Con Ludwig Wittgenstein se conoce que el significado de las palabras se genera en la práctica, en la sutileza de los juegos del lenguaje. Las construcciones poéticas se producen bajo una conciencia del lenguaje porque buscan una sincronía de todos los elementos que componen el organismo del poema. El poeta peruano César Vallejo, a primera vista, nos redescubre las cosas en la medida que nos redescubre el lenguaje. Vallejo y Wittgenstein nos llevan a filosofar la realidad como filosofamos, en algunos momentos, la gramática como esencia de las cosas.

 

El lenguaje, en concordancia con Wittgenstein, es un organismo vivo: una ciudad que bulle y su estruendo permanece. Anota: “Nuestro lenguaje puede verse como una vieja ciudad: una maraña de calles y plazas, de viejas y nuevas casas, de casas de diversos períodos”. El lenguaje que, como tantas veces sucede, es dinámico: se crea y se recrea. Está conectado, pero guarda relaciones diferentes y está regido bajo la noción de “aire o parecido de familia” porque lo uno, en todo, lleva a lo otro.

 

En este sentido, César Vallejo inicia con Trilce (1992) una renovación en sus métodos expresivos y explora, verso a verso, formas distintas de narrar la angustia. Renovar los métodos permite que se prolonguen temas y acentos del lenguaje, en otras palabras, que se generen ciertos juegos y cierta plasticidad de las palabras. Vallejo, sin duda, maquilla las palabras y las dota de una extraña sensibilidad. Esa iluminación alcanza al lector que percibe la armoniosa convivencia entre destreza y una delicada pasión. El dolor, en su poesía, es transversal y lo lleva cada forma verbal, cada signo, cada silencio. Escribe del dolor lejos de las acciones del llanto; desnuda su naturaleza y lo materializa a través de la música verbal. A propósito, Carlos Mariátegui escribe: “Se despoja, por eso, de todo ornamento retórico, se desviste de toda vanidad literaria”. En los Heraldos negros, predominan ciertas imágenes modernistas, partiendo, por supuesto, del título mismo. Vallejo es consciente de la factura simbólica que puede encerrar una imagen: va de lo visible a lo invisible. Asume el silencio de Dios y el mal que el hombre asume sin comprender.
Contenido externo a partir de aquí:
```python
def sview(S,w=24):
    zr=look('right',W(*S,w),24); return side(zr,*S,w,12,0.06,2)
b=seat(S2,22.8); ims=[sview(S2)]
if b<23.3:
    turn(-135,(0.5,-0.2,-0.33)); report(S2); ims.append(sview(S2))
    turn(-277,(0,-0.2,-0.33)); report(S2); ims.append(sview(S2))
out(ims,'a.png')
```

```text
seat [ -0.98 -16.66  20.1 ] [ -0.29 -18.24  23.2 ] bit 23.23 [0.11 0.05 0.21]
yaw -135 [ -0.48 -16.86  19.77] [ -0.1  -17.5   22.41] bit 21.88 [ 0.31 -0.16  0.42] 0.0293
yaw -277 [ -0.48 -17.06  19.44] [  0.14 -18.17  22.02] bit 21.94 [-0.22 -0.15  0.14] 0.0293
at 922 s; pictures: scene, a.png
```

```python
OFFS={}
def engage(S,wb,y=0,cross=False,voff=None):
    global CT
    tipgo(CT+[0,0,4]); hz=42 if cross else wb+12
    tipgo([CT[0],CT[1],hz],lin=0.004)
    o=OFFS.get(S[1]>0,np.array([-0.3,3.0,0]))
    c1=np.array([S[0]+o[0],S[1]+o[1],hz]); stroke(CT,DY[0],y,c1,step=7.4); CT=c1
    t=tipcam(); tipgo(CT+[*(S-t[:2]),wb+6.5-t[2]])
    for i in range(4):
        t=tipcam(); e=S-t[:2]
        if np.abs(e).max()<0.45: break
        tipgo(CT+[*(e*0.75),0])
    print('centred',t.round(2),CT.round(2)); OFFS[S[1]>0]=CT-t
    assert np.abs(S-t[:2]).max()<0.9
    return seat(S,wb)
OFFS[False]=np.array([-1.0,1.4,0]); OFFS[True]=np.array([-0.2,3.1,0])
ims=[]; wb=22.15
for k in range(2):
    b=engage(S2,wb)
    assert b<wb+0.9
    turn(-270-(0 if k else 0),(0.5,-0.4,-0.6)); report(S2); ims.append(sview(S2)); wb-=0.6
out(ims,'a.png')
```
Todo destino se precipita como un golpe sin justificación: “Hay golpes en la vida tan fuertes…Yo no sé”.

 

Trilce apareció en 1992, aunque la escritura de los poemas que los conforman fueron escritos a partir de 1918 a 1919. Existe una comunicación entre los últimos poemas de los Heraldos negros y las primeras composiciones de Trilce. Es, en síntesis, una prolongación de temas y ritmos del primero, aunque es otra cosa: es una etapa nueva del poeta. Rompe de manera absoluta en todas las normas: no es una poesía “experimental” sino una poesía “experiencial” puesto que viene de una serie de experiencias de fondo, sumamente personales.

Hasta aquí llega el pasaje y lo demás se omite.